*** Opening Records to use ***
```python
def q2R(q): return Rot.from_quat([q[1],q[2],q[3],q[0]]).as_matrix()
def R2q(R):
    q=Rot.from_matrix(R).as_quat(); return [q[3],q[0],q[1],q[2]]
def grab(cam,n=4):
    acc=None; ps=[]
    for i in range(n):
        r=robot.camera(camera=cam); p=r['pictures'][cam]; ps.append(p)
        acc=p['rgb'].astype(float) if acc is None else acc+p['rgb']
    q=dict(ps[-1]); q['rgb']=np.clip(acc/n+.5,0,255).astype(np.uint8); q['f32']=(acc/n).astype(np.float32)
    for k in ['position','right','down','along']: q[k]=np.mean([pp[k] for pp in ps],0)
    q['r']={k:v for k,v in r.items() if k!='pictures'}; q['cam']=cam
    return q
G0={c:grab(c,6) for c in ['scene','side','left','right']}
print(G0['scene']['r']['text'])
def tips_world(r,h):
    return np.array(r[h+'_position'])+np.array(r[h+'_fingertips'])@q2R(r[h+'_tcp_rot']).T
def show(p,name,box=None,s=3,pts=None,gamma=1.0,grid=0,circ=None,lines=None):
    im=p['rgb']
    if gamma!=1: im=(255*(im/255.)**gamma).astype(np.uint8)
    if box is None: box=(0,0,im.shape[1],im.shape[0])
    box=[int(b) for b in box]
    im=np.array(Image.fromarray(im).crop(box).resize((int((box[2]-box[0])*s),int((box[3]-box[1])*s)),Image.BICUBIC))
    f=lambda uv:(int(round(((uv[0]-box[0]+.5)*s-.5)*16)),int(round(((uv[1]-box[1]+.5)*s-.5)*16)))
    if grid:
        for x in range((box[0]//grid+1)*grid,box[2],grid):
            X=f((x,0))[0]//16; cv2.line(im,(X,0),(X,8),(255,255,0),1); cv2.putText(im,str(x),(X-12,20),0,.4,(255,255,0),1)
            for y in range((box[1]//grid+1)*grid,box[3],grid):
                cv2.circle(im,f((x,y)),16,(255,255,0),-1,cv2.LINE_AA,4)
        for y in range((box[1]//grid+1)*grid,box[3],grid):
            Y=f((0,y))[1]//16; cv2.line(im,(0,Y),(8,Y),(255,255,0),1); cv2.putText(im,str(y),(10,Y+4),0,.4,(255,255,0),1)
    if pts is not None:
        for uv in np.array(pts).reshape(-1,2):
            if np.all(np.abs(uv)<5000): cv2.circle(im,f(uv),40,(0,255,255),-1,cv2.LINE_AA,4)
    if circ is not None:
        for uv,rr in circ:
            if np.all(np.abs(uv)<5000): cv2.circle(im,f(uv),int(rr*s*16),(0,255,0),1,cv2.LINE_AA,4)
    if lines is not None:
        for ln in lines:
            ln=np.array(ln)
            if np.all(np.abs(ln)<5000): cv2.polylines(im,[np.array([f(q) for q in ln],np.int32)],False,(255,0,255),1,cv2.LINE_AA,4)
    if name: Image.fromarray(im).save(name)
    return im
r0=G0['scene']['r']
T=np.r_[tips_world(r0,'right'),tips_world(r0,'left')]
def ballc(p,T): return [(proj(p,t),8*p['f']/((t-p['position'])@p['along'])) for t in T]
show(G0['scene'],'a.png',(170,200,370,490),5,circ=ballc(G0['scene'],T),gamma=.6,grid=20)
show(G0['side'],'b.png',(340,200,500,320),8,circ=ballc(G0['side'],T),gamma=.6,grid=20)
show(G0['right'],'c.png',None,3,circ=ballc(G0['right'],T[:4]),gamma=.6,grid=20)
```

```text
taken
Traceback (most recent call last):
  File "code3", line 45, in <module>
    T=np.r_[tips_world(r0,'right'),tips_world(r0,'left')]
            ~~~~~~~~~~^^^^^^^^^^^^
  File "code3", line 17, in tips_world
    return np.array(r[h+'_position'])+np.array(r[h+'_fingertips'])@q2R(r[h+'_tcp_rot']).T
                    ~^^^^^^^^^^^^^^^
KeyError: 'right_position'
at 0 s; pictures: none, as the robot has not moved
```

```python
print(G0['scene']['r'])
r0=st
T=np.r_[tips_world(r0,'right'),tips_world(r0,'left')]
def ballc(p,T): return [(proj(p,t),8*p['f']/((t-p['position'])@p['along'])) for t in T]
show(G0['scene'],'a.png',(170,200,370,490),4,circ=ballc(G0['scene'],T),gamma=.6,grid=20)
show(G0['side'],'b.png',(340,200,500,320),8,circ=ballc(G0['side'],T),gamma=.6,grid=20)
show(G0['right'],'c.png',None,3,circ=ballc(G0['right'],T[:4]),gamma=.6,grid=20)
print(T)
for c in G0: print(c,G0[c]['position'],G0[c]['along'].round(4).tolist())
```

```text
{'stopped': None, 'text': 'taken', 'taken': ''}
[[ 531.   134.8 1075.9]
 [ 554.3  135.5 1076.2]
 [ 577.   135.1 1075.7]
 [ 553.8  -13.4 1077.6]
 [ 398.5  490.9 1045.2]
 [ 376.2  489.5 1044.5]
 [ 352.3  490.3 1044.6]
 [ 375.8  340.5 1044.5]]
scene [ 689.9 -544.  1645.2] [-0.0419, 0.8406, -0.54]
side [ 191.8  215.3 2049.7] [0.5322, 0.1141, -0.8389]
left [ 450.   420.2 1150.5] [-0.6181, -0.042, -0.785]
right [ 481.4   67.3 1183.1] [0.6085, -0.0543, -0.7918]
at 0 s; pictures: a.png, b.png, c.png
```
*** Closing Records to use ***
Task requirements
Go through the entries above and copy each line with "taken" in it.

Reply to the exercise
taken
{'stopped': None, 'text': 'taken', 'taken': ''}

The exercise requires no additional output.